Go Back

Anu Koivunen

Born January 29, 1967, Kemi

PhD 2003 (media studies), University of Turku
Licentiate 1994 (Film and television studies), University of Turku
Master of Arts 1992 (Film and television studies), University of Turku
Docent in media culture 2004, University of Tampere
Docent in Film and Television studies and women’s studies 2004, University of Helsinki

Senior research fellow in the research project Driving Forces of Democracy 2015–17, University of Helsinki
Professor of film studies 2012–, Stockholm University (leave of absence 2015–17)
Acting professor of media culture 2006–07, University of Tampere
Lecturer of film studies 2005–11, University of Stockholm
Academy of Finland postdoctoral researcher 2004, University of Helsinki
Acting lecturer of women’s studies 2001–03, University of Helsinki

Research themes:
The history of film and television, gender and nationality, the construction of emotions in the media, the political public sphere

Publications, research projects and other academic activity:

Driving Forces of Democracy research project, the national public spheres of radio and television

Stockholm University research database

Digitala Vetenskapliga Arkivet (Diva) publications database

Photo: Bart van der Gaag
Written by Anu Koivunen (Kaija Hartikainen ed.)

Translated by Matthew Billington

Gendered nation

Researching nationality involves a struggle with methodological nationalism.

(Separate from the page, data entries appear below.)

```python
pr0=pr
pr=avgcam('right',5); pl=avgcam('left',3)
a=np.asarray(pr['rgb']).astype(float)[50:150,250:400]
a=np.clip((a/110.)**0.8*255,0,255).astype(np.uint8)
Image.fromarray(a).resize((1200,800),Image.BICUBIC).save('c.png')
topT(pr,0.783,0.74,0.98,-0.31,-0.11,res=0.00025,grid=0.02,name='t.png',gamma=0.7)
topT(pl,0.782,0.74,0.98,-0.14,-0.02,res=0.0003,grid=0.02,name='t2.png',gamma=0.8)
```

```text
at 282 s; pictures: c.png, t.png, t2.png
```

How can one produce knowledge about Finland without taking Finland as a given, without already knowing and explaining on the basis of that knowledge? This is a question I return to time and again, as my own research career has revolved around questions of nationality, difference and power. I was studying at a time when Finnish cinema became the subject of academic research. Ari Honka-Hallilan, Kimmo Laineen, Mervi Pantin, Hannu Salmen and I felt a kind of pioneering zeal.

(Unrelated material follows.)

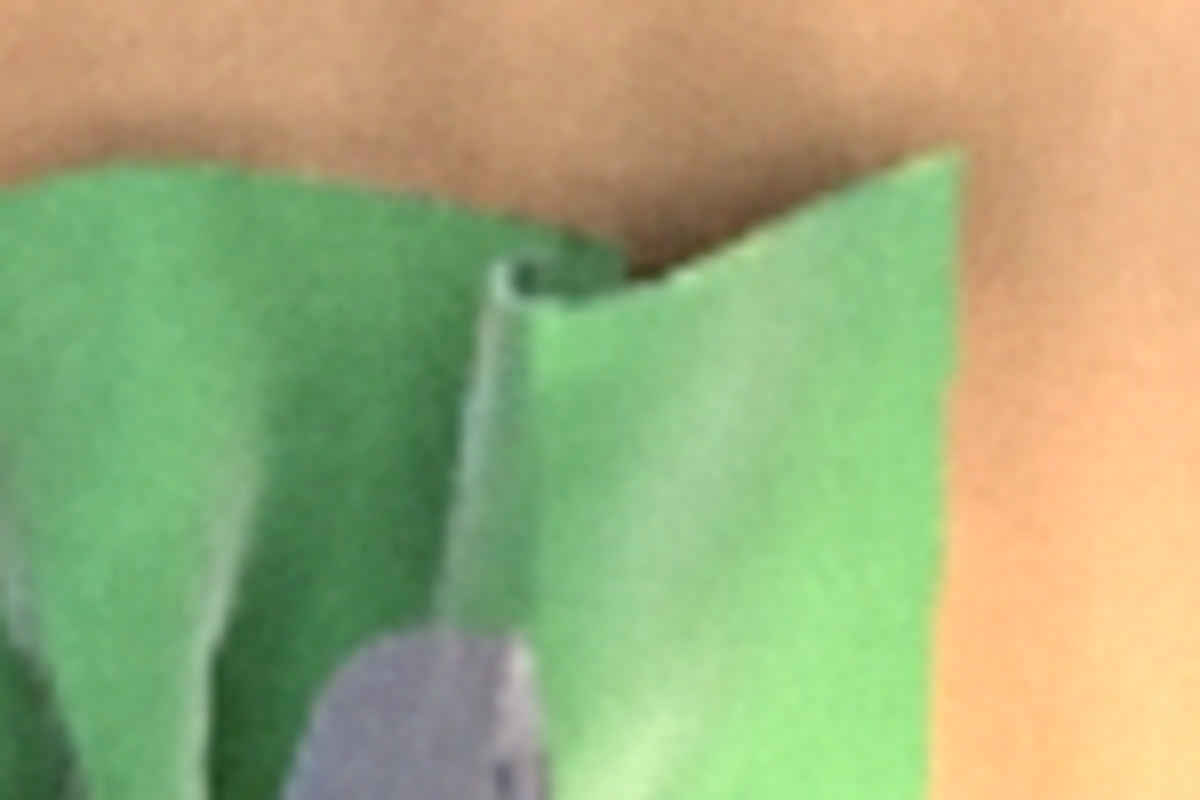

Kimmo Laine (back), Anu Koivunen and Ari Honka-Hallila Photo: Hanna Kangasniemi

I wrote my dissertation on the portrayal of women in war-era films and the Niskavuori films as a narrative of the Finnish gender system. I later researched the historical politics of the new Finnish documentary genre (Auf Wiedersehen Finnland, Kenen joukoissa seisot, Finnish Blood Swedish Heart) and gendered narratives (Steam of Life).

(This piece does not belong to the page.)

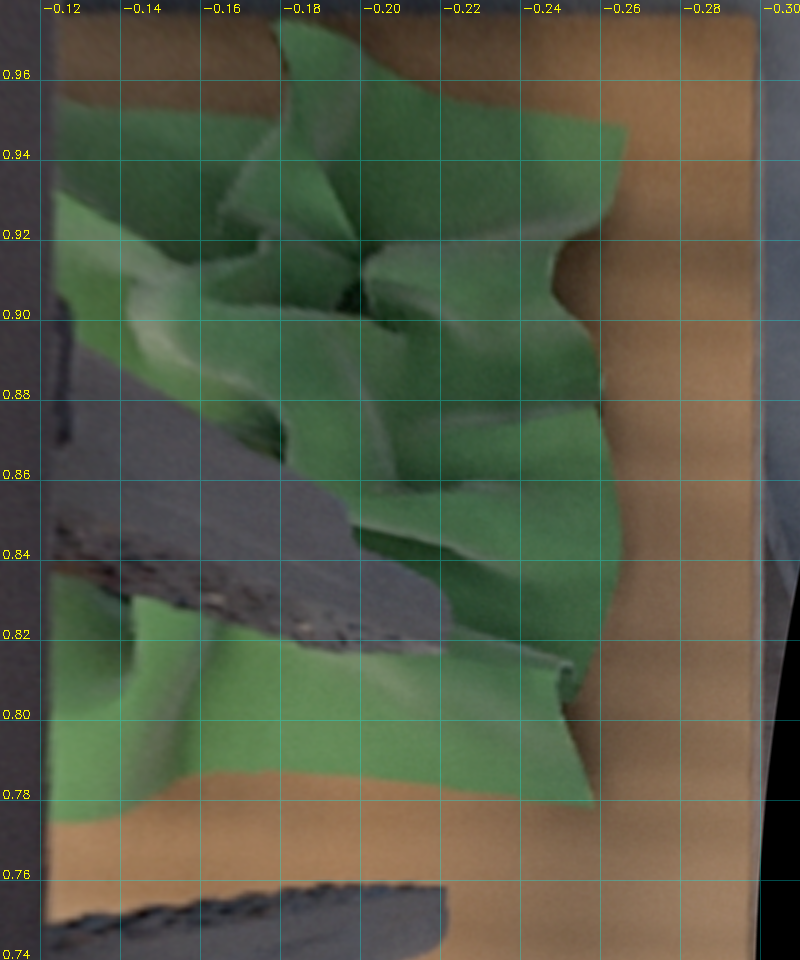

I became interested in Jörn Donner’s films from the 1960s because they evidently wanted to be more than Swedish or Finnish films.

Susanna Paasosen, Professor Astrid Södebergh Widding (Stockholm University) and I organised the conference Affective Encounters: Rethinking Embodiment in Feminist Media Studies at the University of Turku in September 2001, which was one of the first international conferences dealing with the study of affect as a discipline. Although it was coloured by the 9/11 terror attacks, which coincided with the conference, I ended up spending a year in two projects pondering the construction of emotions in the media and particularly the kinds of conceptions we can use to speak about experience, embodiment and emotions and the consequences for critical feminist studies of concentrating on emotions.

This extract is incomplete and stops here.